In spite of these limitations, SPECT/CT systems imaging 99mTc today report quantitative accuracy to within ±5 % of the true radionuclide concentration [42]. This is equivalent to the accuracy of current PET/CT systems.

Discussion

In this paper we have considered the main corrections necessary for quantitative SPECT reconstruction. Quantitative SPECT is a more challenging problem than PET as there are a greater number of variables to be considered such as different radionuclides with different photon energies, different collimators, potential for different energy windows to be used, and the potential for drifts in performance due to the greater number of moving parts in a SPECT system. In spite of the limitations, however, SPECT is gradually transitioning from purely qualitative image reconstruction to quantitative applications. A number of studies have now been published documenting validation of quantitative SPECT for 99mTc and 123I in clinical scanning [22, 39, 4345]. Further studies have been published using phantoms to validate a number of other radionuclides [37, 46]. It is particularly encouraging to see that one of the major gamma camera vendors has developed a quantitative SPECT system incorporating the corrections discussed in this paper suitable for imaging with 99mTc at present (Fig. 7). At this stage, as the system has not been released commercially and is still under evaluation, the quantitative accuracy that will be achievable in routine clinical practice and any limitations and regions of application remain unknown. It is likely, however, that quantification with other radionuclides will follow. It is anticipated that clinical applications for quantitative measurements using SPECT will follow the more widespread introduction of such systems. For a discussion of the requirements for implementation of quantitative SPECT and of potential clinical applications the reader is referred to a recent review article by the authors on this topic [42].

Fig. 7
figure 7

The Siemens Symbia Intevo SPECT/CT system was introduced in mid-2013 as the first commercially available quantitative SPECT tomograph. It has calibration procedures and software applications for quantitative imaging with 99mTc (Symbia Intevo image courtesy of Siemens Healthcare and used with permission)

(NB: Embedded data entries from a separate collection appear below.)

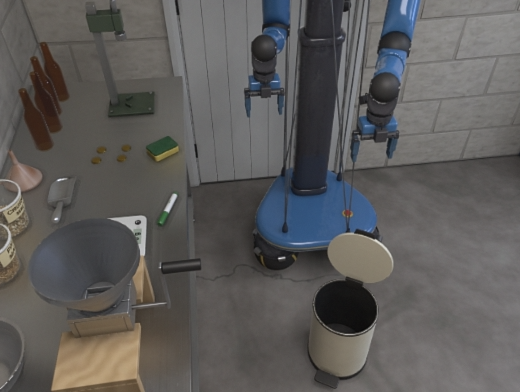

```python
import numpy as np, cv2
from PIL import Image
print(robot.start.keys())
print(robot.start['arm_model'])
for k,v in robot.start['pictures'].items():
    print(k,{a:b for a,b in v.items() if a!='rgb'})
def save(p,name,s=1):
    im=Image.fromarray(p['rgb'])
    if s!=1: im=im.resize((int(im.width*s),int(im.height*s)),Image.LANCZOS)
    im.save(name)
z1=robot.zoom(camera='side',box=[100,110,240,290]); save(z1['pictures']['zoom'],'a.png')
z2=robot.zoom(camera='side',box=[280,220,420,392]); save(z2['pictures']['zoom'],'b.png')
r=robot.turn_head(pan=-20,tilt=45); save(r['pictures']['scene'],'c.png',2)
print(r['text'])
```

In summary, quantitative SPECT imaging holds promise due to some of the intrinsic advantages that SPECT enjoys compared to PET, namely the ability to perform multi-tracer studies simultaneously using different radionuclides, the generally longer physical half-lives of radionuclides lending themselves to measurements of temporally extended biological processes, the ready availability of radiotracers not requiring relatively close proximity to a medical cyclotron and rapid distribution network, and the lower cost of the systems and a much greater installed base worldwide than PET. While PET maintains considerable advantage over SPECT in terms of detection efficiency and spatial resolution, quantitative SPECT is likely to find a useful role in clinical nuclear medicine.